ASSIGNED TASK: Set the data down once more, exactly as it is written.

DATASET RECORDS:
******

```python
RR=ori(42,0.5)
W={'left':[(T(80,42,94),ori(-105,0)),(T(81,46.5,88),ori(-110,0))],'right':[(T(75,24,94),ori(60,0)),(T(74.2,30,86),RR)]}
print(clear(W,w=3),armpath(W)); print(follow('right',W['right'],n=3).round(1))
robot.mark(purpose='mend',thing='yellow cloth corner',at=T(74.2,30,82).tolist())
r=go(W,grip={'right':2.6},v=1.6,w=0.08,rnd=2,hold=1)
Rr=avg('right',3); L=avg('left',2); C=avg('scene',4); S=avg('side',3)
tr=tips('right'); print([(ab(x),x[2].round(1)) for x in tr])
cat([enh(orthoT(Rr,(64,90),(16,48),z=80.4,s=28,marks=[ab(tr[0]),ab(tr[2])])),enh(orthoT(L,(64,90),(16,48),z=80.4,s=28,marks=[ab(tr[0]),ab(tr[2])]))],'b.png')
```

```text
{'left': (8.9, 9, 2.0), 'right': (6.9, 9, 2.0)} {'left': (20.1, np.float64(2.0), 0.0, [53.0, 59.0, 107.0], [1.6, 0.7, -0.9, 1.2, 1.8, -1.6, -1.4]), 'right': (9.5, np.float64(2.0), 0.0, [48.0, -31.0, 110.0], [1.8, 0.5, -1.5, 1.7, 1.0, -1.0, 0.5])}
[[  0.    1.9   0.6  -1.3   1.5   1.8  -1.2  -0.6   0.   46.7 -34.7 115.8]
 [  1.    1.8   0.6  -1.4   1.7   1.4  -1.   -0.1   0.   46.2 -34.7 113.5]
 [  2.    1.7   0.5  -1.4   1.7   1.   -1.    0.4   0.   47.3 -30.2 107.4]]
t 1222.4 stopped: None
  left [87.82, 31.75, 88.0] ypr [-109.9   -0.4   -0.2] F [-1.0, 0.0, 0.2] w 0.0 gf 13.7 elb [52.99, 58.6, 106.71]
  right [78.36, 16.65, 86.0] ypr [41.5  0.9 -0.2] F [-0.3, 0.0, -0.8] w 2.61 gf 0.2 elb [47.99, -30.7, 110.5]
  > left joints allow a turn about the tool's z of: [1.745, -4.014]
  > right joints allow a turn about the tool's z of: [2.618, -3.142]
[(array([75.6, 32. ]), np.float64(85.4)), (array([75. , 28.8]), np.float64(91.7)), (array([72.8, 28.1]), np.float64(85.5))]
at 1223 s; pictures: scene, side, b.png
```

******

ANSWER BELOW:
```python
RR=ori(42,0.5)
W={'left':[(T(80,42,94),ori(-105,0)),(T(81,46.5,88),ori(-110,0))],'right':[(T(75,24,94),ori(60,0)),(T(74.2,30,86),RR)]}
print(clear(W,w=3),armpath(W)); print(follow('right',W['right'],n=3).round(1))
robot.mark(purpose='mend',thing='yellow cloth corner',at=T(74.2,30,82).tolist())
r=go(W,grip={'right':2.6},v=1.6,w=0.08,rnd=2,hold=1)
Rr=avg('right',3); L=avg('left',2); C=avg('scene',4); S=avg('side',3)
tr=tips('right'); print([(ab(x),x[2].round(1)) for x in tr])
cat([enh(orthoT(Rr,(64,90),(16,48),z=80.4,s=28,marks=[ab(tr[0]),ab(tr[2])])),enh(orthoT(L,(64,90),(16,48),z=80.4,s=28,marks=[ab(tr[0]),ab(tr[2])]))],'b.png')
```

```text
{'left': (8.9, 9, 2.0), 'right': (6.9, 9, 2.0)} {'left': (20.1, np.float64(2.0), 0.0, [53.0, 59.0, 107.0], [1.6, 0.7, -0.9, 1.2, 1.8, -1.6, -1.4]), 'right': (9.5, np.float64(2.0), 0.0, [48.0, -31.0, 110.0], [1.8, 0.5, -1.5, 1.7, 1.0, -1.0, 0.5])}
[[  0.    1.9   0.6  -1.3   1.5   1.8  -1.2  -0.6   0.   46.7 -34.7 115.8]
 [  1.    1.8   0.6  -1.4   1.7   1.4  -1.   -0.1   0.   46.2 -34.7 113.5]
 [  2.    1.7   0.5  -1.4   1.7   1.   -1.    0.4   0.   47.3 -30.2 107.4]]
t 1222.4 stopped: None
  left [87.82, 31.75, 88.0] ypr [-109.9   -0.4   -0.2] F [-1.0, 0.0, 0.2] w 0.0 gf 13.7 elb [52.99, 58.6, 106.71]
  right [78.36, 16.65, 86.0] ypr [41.5  0.9 -0.2] F [-0.3, 0.0, -0.8] w 2.61 gf 0.2 elb [47.99, -30.7, 110.5]
  > left joints allow a turn about the tool's z of: [1.745, -4.014]
  > right joints allow a turn about the tool's z of: [2.618, -3.142]
[(array([75.6, 32. ]), np.float64(85.4)), (array([75. , 28.8]), np.float64(91.7)), (array([72.8, 28.1]), np.float64(85.5))]
at 1223 s; pictures: scene, side, b.png
```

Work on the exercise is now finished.